Tidak Hanya Indonesia, 15 Negara Ini Juga Merdeka di Bulan Agustus

Tidak Hanya Indonesia, 15 Negara Ini Juga Merdeka di Bulan Agustus
info gambar utama

Agustus adalah bulan yang istimewa bagi Indonesia. Di bulan ini, beberapa momen penting terjadi, yang puncaknya membawa Indonesia menjadi negara merdeka pada 17 Agustus 1945.

Ternyata, banyak negara di belahan dunia yang menjadikan Agustus sebagai bulan yang istimewa. Negara-negara berikut, sama seperti Indonesia, juga meraih kemerdekaan pada bulan Agustus.
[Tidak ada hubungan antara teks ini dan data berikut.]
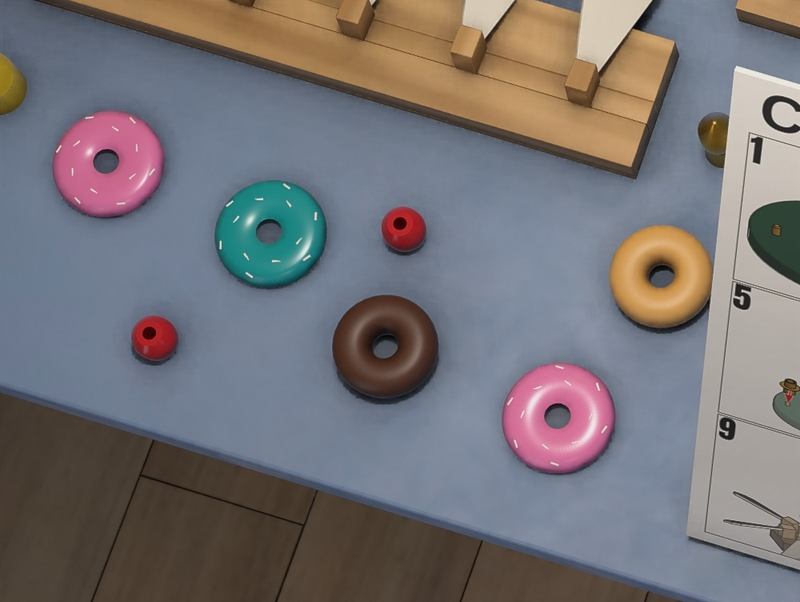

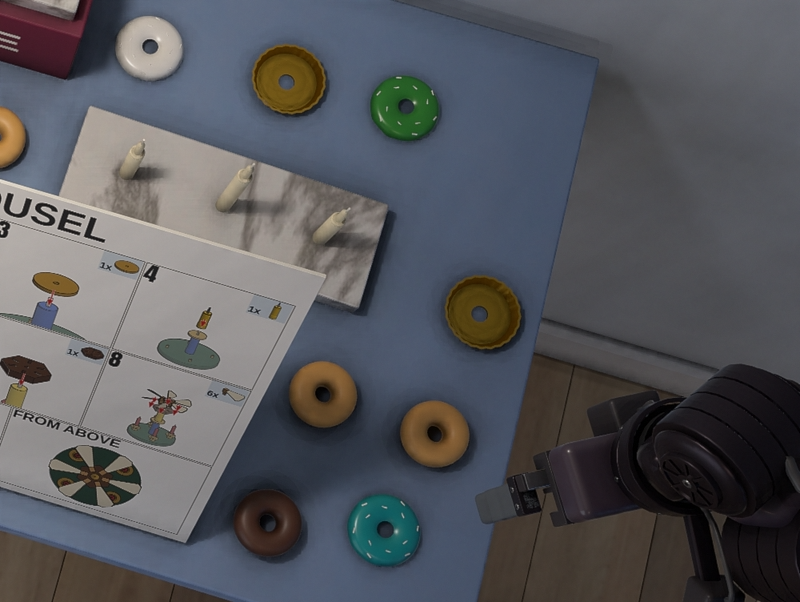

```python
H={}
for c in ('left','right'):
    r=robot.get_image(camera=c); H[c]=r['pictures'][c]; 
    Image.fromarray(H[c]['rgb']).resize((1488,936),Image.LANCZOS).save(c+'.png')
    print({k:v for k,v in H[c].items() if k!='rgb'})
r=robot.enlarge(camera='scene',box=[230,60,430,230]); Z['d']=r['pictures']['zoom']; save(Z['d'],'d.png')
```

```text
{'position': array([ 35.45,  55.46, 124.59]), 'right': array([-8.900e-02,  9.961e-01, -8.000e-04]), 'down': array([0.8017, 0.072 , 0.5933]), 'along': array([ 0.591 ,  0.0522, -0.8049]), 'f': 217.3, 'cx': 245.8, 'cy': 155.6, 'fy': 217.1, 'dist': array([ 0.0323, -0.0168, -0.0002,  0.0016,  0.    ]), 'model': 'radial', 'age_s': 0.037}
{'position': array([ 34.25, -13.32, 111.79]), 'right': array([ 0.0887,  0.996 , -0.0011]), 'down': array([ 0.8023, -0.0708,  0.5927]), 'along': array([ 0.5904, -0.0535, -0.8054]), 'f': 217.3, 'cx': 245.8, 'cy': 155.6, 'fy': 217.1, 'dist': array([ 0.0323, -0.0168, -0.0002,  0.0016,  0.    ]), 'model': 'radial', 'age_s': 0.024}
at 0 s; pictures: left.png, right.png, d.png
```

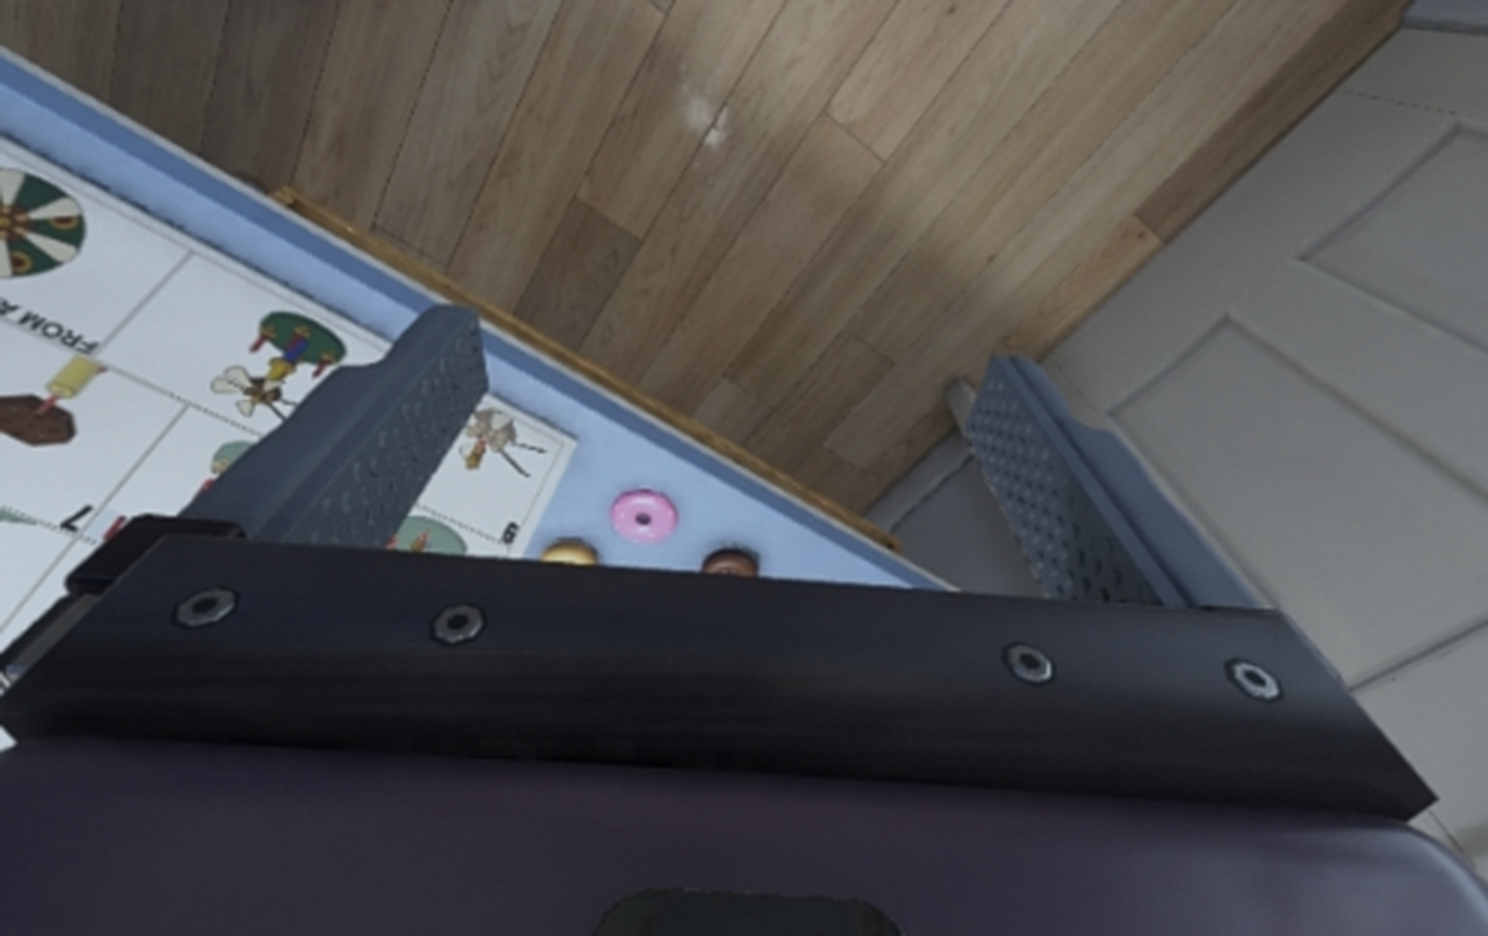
Negara yang merdeka di bulan Agustus | GoodStats
info gambar
Sambut HUT ke-76 Kemerdekaan RI, Astra Hadirkan Gerakan Semangat Saling Bantu

1. Bolivia (6 Agustus 1825)

Bolivia adalah salah satu negara yang terletak di Amerika Selatan. Negara ini mendapatkan kemerdekaan pada 6 Agustus 1825. Negara yang terkurung oleh daratan ini mendapatkan kemerdekaannya dari Spanyol setelah dijajah selama berabad-abad.
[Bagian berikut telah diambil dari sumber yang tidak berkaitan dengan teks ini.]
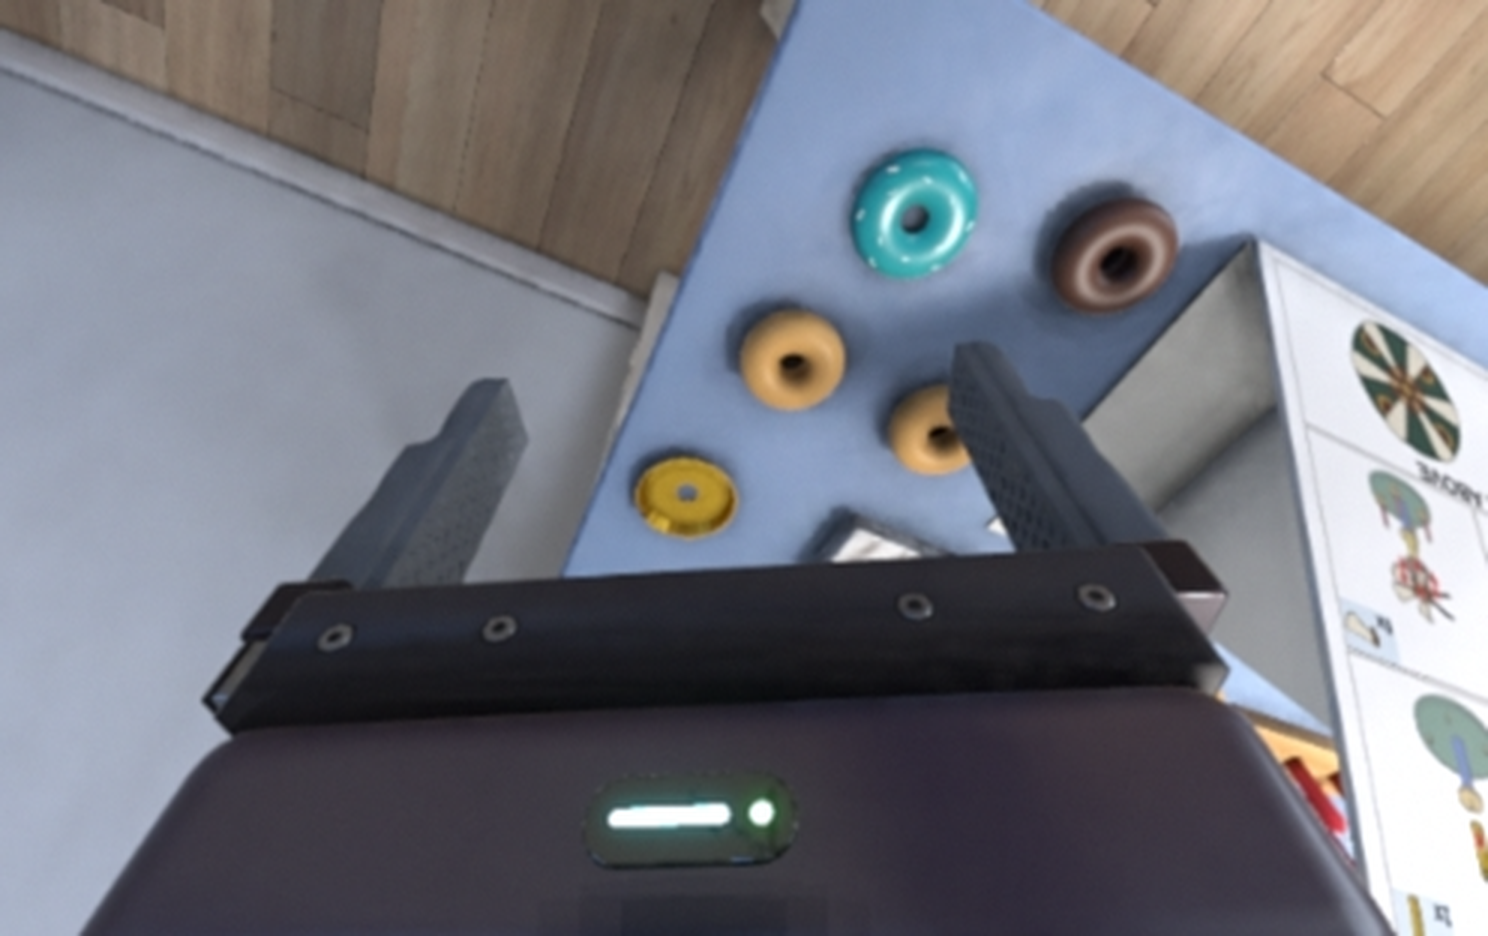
Gagasan kemerdekaan Bolivia terinspirasi dari Revolusi Perancis (1789) dan Kemerdekaan Amerika Serikat (1776). Perjuangan kemerdekaan berlangsung lebih dari 15 tahun, dari tahun 1809 hingga 1825. Proses ini melibatkan banyak pertempuran dan kematian yang tak terhitung jumlahnya. Nama Bolivia diambil dari pemimpin militer dan politik perjuangan kemerdekaan Amerika Selatan, Simon Bolivar.

2. Jamaika (6 Agustus 1962)

Setelah mengalami pahit getirnya penjajahan dari Spanyol (1509) dan Inggris (1655), Jamaika akhirnya bisa merdeka pada 6 Agustus 1962. Kemerdekaan Jamaika didapatkan setelah dilangsungkan pemilihan umum yang dimenangkan oleh Partai Buruh Jamaika. Pada 19 Juli 1962, Parlemen Inggris mengesahkan Undang-Undang Kemerdekaan Jamaika, UU ini memberikan kemerdekaan Jamaika Sejak 6 Agustus 1962 dengan menempatkan Sang Ratu sebagai Kepala Negara.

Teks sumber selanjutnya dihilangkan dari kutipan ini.